For my final demo, I decided to rebuild the logic I first did nearly ten years ago. Given a term, report on the number of occurrences in headlines over time. Not surprisingly, this is where I first hit the API limits. Thankfully Python has a sleep
module to make it easy to 'slow' down my code. I also put a limit of 100 years into the code to make it a bit more reasonable.

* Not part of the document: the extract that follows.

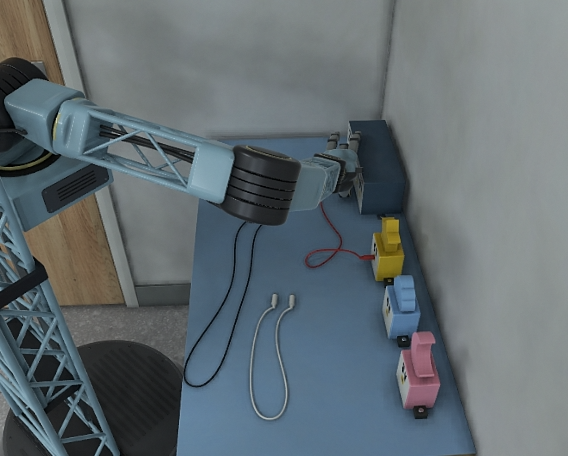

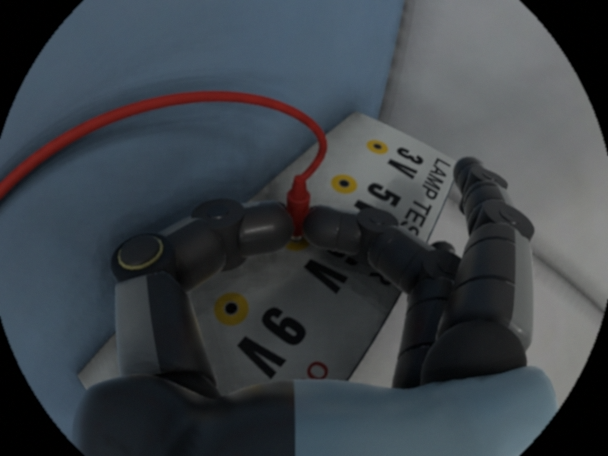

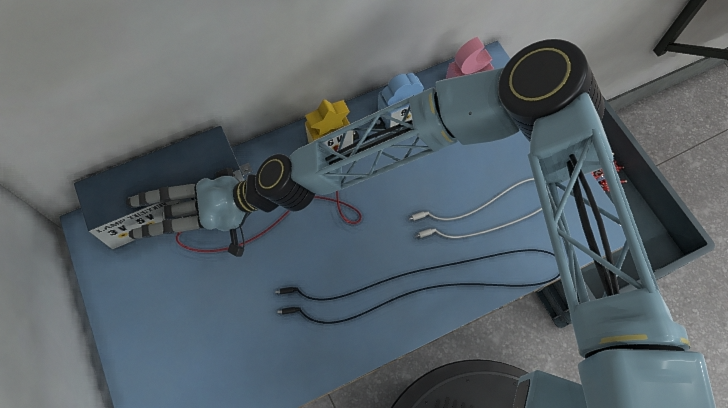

Here's my little command line utility:
#!/usr/bin/python
"""
Given a term X, search for it over years from MIN to now
FYI - the NYT API FAQ: https://developer.nytimes.com/faq
"""
from datetime import date
import requests
import time
import sys
KEY = "still kinda secret"
# earliest year supported by NYT API
NYT_MIN_YEAR = 1851
# now
YEAR = (date.today()).year
# But to keep things rational, maybe just do 100 years
MIN_YEAR = YEAR - 100
# Given a term, I return the total in a year
def countForTerm(term,year):
# Note, we filter to one key cuz we only really care about the count
api = f"https://api.nytimes.com/svc/search/v2/articlesearch.json?&api-key={KEY}&fl=web_url"
# pass term here, requests will url encode
response = requests.get(api, params=[("fq",f"pub_year:{year} AND headline:{term}")])
data = response.json()
if "fault" in data:
print("ERROR:",data["fault"]["faultstring"])
sys.exit()
total = data["response"]["meta"]["hits"]
return total
def main(term):
# it's an array, but reduce to a string
term = " ".join(term)
print(f"Searching for {term} from {MIN_YEAR} to {YEAR}")

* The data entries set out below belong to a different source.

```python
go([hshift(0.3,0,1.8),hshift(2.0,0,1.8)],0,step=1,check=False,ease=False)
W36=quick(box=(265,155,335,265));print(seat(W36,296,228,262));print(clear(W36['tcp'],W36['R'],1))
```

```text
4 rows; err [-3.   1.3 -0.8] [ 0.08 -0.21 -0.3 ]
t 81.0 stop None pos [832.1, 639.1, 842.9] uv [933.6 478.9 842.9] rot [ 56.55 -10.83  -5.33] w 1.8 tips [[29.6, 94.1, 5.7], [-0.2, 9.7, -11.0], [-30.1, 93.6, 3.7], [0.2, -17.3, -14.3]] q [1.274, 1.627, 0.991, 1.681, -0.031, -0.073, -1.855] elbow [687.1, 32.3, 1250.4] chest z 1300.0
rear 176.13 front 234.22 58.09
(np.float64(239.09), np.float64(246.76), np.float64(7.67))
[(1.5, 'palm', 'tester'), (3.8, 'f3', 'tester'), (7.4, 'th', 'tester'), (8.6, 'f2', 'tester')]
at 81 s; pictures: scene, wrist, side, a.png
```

for year in range(MIN_YEAR, YEAR):
total = countForTerm(term, year)
print(year,total)
time.sleep(6)
if len(sys.argv) == 1:
print("Usage: nyt3.py termToSearchFor")
sys.exit()
if __name__ == "__main__":
main(sys.argv[1:])
As you can see, this script is meant to be run from the command like per the usage instructions printed if you don't pass an argument. Instead of a fancy graph (which I know Python can do, I'm not quite there yet), I simply output to the terminal. I also discovered that the requests
library can handle URL encoding for you. I do that in the second argument to the get
call. Also note I'm filtering the results to one key, web_url
, because I don't actually care about the matches, just the count. I ran a test on this on "iraq war" and here's the result. I'm sharing this as text and not a graphic as it's quite big:
Searching for iraq war from 1922 to 2022
1922 0
1923 0
1924 6
1925 31
1926 15
1927 11
1928 17
1929 34
1930 39
1931 38
1932 25
1933 35
1934 18
1935 15
1936 27
1937 21
1938 23
1939 23
1940 19
1941 181
1942 34
1943 20
1944 15
1945 30
1946 52
1947 59
1948 102
1949 93
1950 69
1951 79
1952 79
1953 45
1954 97
1955 118
1956 141
1957 130
1958 302
1959 284
1960 107
1961 106
1962 63
1963 163
1964 47
1965 44
1966 73
1967 64
1968 59
1969 114
1970 46
1971 41
1972 47
1973 51
1974 51
1975 55
1976 25
1977 16
1978 25
1979 36
1980 328
1981 143
1982 138
1983 123
1984 154
1985 124
1986 122
1987 114
1988 157
1989 47
1990 663
1991 791
1992 286
1993 198
1994 104
1995 111
1996 182
1997 131
1998 539
1999 154
2000 82
2001 149
2002 984
2003 3597
2004 2820
2005 2258
2006 3524
2007 3047
2008 1814
2009 761
2010 524
2011 378
2012 143
2013 173
2014 776
2015 386
2016 143
2017 134
2018 115
2019 95
2020 74
2021 80
All in all, fun and fascinating! I've got some ideas on another demo with this but will call it quits for today. Let me know what you think.